Die Glocken läuteten damals im März 2018 zum Gebet, als der Hauptredner sprach. Dieser fühlte sich dadurch gestört. Der Islamkritiker Michael Stürzenberger schrieb darauf im rechtsradikalen Internetblog "Politically Incorrect", die Pfarrerin habe "erhöhten Informationsbedarf zum Thema Islam". "Wer ihr auf die Sprünge helfen möchte", solle ihr unter der hier veröffentlichten E-Mail-Adresse schreiben. Zwei Tage später begannen seine Anhänger, kübelweise Dreck über der Seelsorgerin auszukippen.
"Ich habe gelernt, dass der Mensch ein sehr verletzliches Wesen ist und dass Worte eine echte Macht und Wirkung haben", sagt Hahn im Rückblick. Im ersten Moment habe sie sich "grottenmäßig allein" gefühlt, berichtet sie. Sie hatte Angst, sie ging zur Polizei, eine Woche lang war sie krankgeschrieben. Aber sie hat auch gute Freunde, die sie trösteten und drückten. Stadtdekan und Regionalbischof kümmerten sich auch.
Und am 3. Oktober 2018, als Pegida wieder demonstrierte, war beim Friedensgebet unter dem Motto "Herz statt Hetze" die Jakobskirche bis auf den letzten Sitz gefüllt. Bei der rechtsextremen Kundgebung auf dem Platz davor standen 60 Teilnehmer und eine lautstarke Gegendemonstration. "Der Unterschied zwischen den Tönen da draußen und hier drinnen ist schon die erste Botschaft dieses Nachmittags", sagte der Nürnberger Regionalbischof Stefan Ark Nitsche. Die Angst dürfe nicht die Macht übernehmen, erklärte er.

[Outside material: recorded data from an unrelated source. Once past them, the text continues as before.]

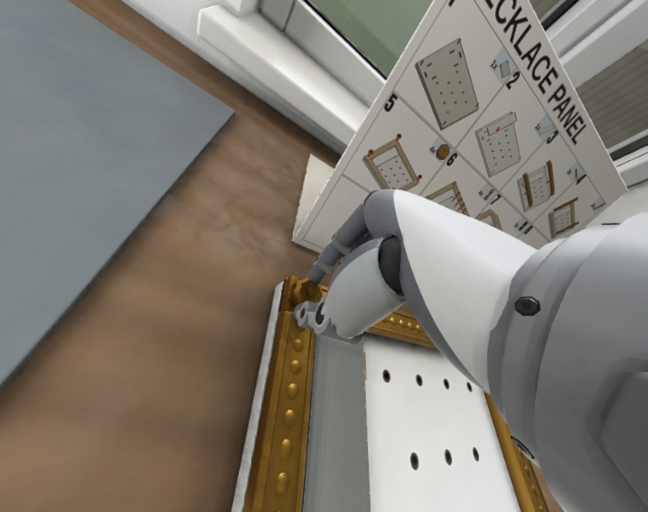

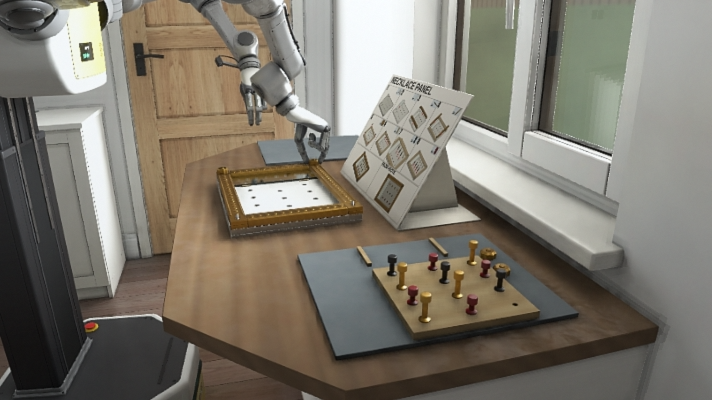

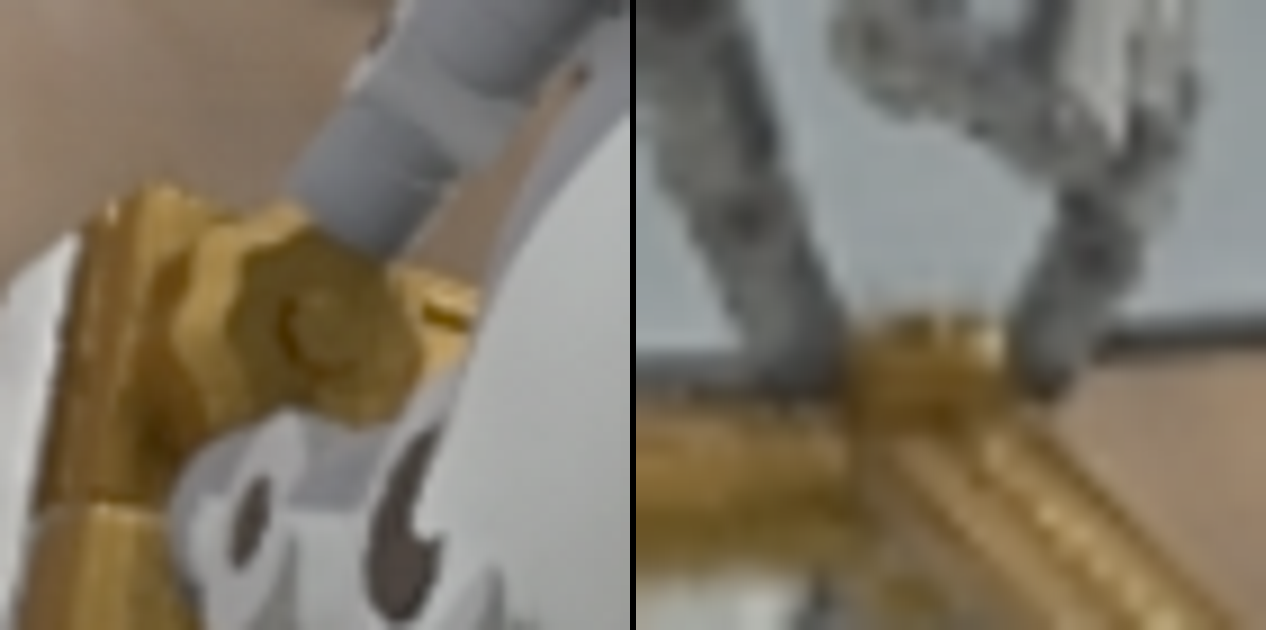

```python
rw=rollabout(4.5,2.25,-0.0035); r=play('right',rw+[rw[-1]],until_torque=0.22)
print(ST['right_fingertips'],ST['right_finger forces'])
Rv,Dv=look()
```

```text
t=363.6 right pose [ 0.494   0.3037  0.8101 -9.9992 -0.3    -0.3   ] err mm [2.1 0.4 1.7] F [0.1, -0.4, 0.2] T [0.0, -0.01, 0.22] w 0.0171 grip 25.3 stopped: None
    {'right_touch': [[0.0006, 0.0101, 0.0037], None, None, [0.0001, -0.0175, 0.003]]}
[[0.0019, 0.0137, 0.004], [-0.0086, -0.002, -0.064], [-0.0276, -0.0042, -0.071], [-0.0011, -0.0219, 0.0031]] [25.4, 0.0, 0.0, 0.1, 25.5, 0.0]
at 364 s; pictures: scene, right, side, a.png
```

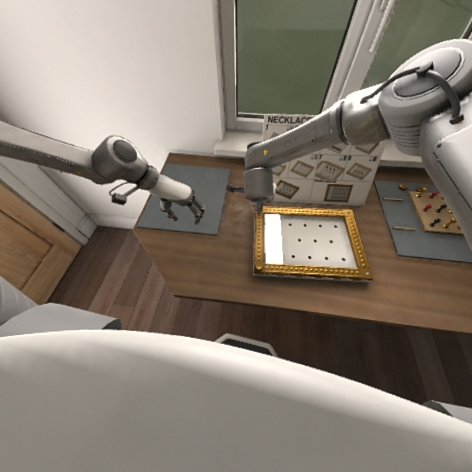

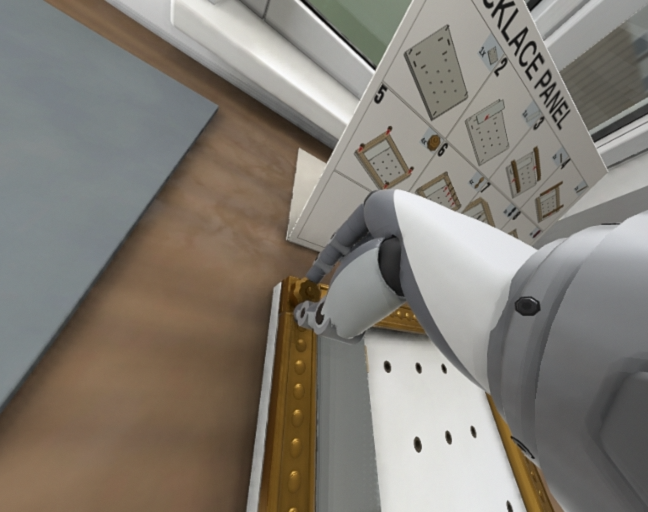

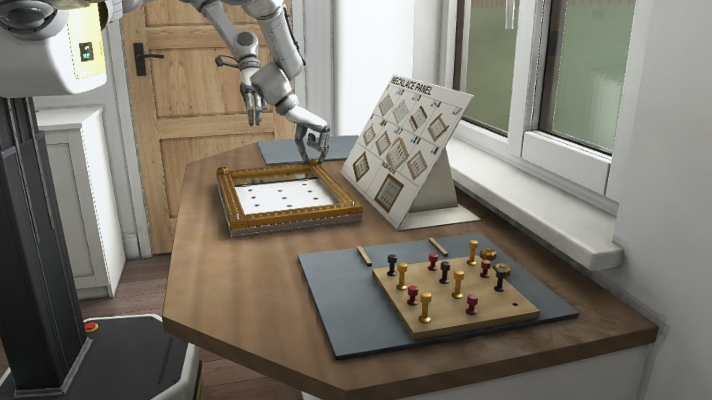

Die Hassmails und die Kundgebungen vor ihrer Kirchentür haben das Leben von Simone Hahn in vieler Hinsicht verändert.
"Im ersten Augenblick wünscht man, dass das an einem anderen Platz passiert, aber im zweiten Moment sagt man, wir müssen uns damit auseinandersetzen." Es habe nach den Vorkommnissen auch Diskussionen im Kirchenvorstand gegeben, und man habe Veranstaltungen zum Thema Islam durchgeführt, berichtet die Pfarrerin.
Für ihr Engagement und ihre Zivilcourage gegen die Schmäh- und Hassreden der Rechtsextremen vor ihrer Kirchentür erhält Simone Hahn nun von der Bayerischen Pfarrbruderschaft das Karl-Steinbauer-Zeichen.
Es ist ein Glasfenster, das an Pfarrer Karl Steinbauer (1906 bis 1988) erinnert. Die eine Zeichnung, deren Original Steinbauer im nationalsozialistischen Gefängnis angefertigt hat: ein vergittertes Fenster, in dem ein Vogel singt. Darunter der Psalm 40: "Ich will mir meinen Mund nicht stopfen lassen."
Der in Windsbach geborene Theologe legte sich schon als junger Vikar mit Landesbischof Hans Meiser wegen dessen Haltung zum NS-Regime an. Er gehörte zu den Gründungsmitgliedern der Bayerischen Pfarrerbruderschaft, die sich gegen die Gleichschaltung der Evangelischen Kirche durch den Staat stellte. Er verbrachte fast 500 Tage in Haft und erhielt zeitweise Predigtverbot.
Der Preis ist Pfarrerin Hahn ein wenig peinlich, denn sie fühlt sich nicht als Heldin. "Aber er ist ja nicht nur für mich, sondern stellvertretend für alle, die für Frieden beten und sagen, dass wir eine andere Meinung haben. Das finde ich cool, da freue ich mich so sehr."